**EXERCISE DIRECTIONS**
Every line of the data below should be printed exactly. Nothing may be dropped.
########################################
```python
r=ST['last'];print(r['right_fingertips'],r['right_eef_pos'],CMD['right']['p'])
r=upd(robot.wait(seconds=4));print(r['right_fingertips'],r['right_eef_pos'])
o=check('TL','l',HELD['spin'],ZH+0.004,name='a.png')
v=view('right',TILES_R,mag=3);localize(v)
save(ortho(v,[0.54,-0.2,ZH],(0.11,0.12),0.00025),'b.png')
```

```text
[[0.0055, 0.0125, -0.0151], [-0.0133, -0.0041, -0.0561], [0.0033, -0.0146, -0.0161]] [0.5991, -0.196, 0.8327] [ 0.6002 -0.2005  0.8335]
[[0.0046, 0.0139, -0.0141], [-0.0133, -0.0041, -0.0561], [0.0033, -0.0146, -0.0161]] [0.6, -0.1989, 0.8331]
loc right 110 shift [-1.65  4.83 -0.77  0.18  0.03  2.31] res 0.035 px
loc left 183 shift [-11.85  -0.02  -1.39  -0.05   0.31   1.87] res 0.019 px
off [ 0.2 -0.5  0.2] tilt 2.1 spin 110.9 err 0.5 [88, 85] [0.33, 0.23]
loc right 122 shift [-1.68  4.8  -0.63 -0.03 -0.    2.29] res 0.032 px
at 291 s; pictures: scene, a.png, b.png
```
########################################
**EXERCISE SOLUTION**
```python
r=ST['last'];print(r['right_fingertips'],r['right_eef_pos'],CMD['right']['p'])
r=upd(robot.wait(seconds=4));print(r['right_fingertips'],r['right_eef_pos'])
o=check('TL','l',HELD['spin'],ZH+0.004,name='a.png')
v=view('right',TILES_R,mag=3);localize(v)
save(ortho(v,[0.54,-0.2,ZH],(0.11,0.12),0.00025),'b.png')
```

```text
[[0.0055, 0.0125, -0.0151], [-0.0133, -0.0041, -0.0561], [0.0033, -0.0146, -0.0161]] [0.5991, -0.196, 0.8327] [ 0.6002 -0.2005  0.8335]
[[0.0046, 0.0139, -0.0141], [-0.0133, -0.0041, -0.0561], [0.0033, -0.0146, -0.0161]] [0.6, -0.1989, 0.8331]
loc right 110 shift [-1.65  4.83 -0.77  0.18  0.03  2.31] res 0.035 px
loc left 183 shift [-11.85  -0.02  -1.39  -0.05   0.31   1.87] res 0.019 px
off [ 0.2 -0.5  0.2] tilt 2.1 spin 110.9 err 0.5 [88, 85] [0.33, 0.23]
loc right 122 shift [-1.68  4.8  -0.63 -0.03 -0.    2.29] res 0.032 px
at 291 s; pictures: scene, a.png, b.png
```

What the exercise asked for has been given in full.